Impatient

If I really want something, I don’t like waiting. I want it now. I have always been the same. Sometimes I am like a child whining for dessert, when they still have their dinner to eat first.

I passed my driving test a year and a half ago. I had a car, which was in a crash, so ownership was short lived. Yesterday I got another car, after over 6 months of not driving. Now, I don’t mind the bus, but when it takes me so much longer to get home after a shift, it gets to become an annoyance. The bus fares are constantly going up, where I live, and the services seem to be getting worse.

So I finally got a car yesterday. A wee VW Beetle and I love it. Been for a few drives since I got it, and I am so happy. I have money saved away, to help fix it if anything needs done. Because it is an older car, from 2004. I missed being able to go out for a drive. But part of me still is fearing about another crash, so I think ‘if the car is at home, there can’t be an accident’. I need to get out of that thinking, as I think it is still making me nervous.

But after a few weeks of really bad anxiety, the feeling of something going right, is nice.

Panic Stations

I am a stress head.

When something happens, good or bad, I stress over it. When things get quiet, my brain goes into overload, and it panics over what has been done during the day. I pick over every detail, and worry about what I could have done differently.
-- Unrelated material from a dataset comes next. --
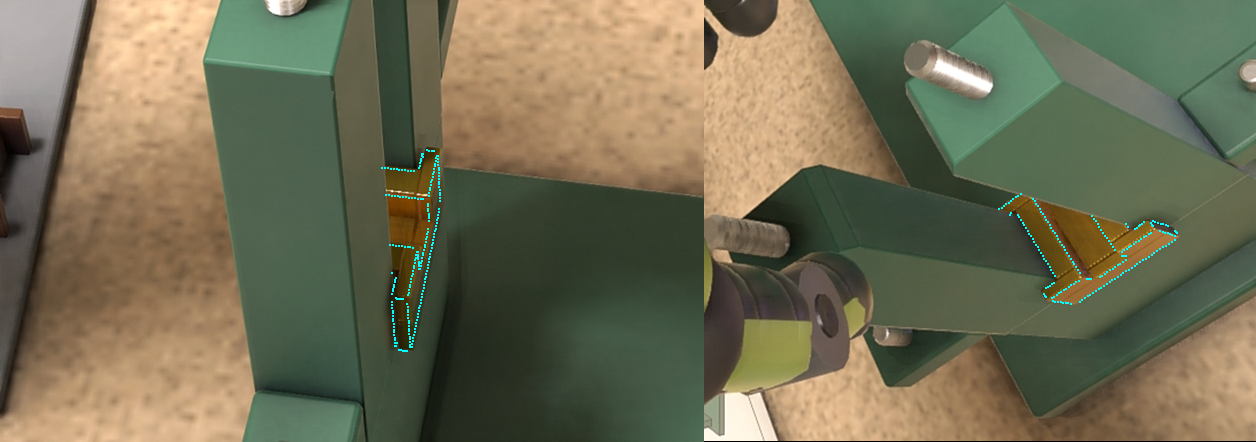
When I was at school, I would fall out with friends sometimes. Have petty arguments that lasted one day, like most kids do. I would stay up all night, worrying that I had upset someone by doing something stupid. I was forever apologising for things that didn’t seem to bother the person I was actually apologising to.

My previous job was in a call center, for a customer services department. I took it because I love speaking to people, and wanted to help folk out. But telling loyal customers that there was nothing I could do when they were experiencing times with financial hardship. No discounts, no reconnections, no nothing. And me, being in a bad financial state myself, I sympathised with them. And because I know that I couldn’t help, I lost my confidence. I would go home at night, worrying about these customers that I wasn’t able to help. I would cry in bed, cry on my way to work. I became so stressed that I was of no use to anyone, because I couldn’t even help them when I needed it.  It wore me down, and I fell into self-harming. Something that I hadn’t done in years. It was hard.

I am trying to stop over-analysing everything going on, and that not everything that happens is a direct result of my actions. It is difficult, I still panic if I think I say something wrong to someone. It is hard to change a habit of a lifetime, but it is something that is long over due.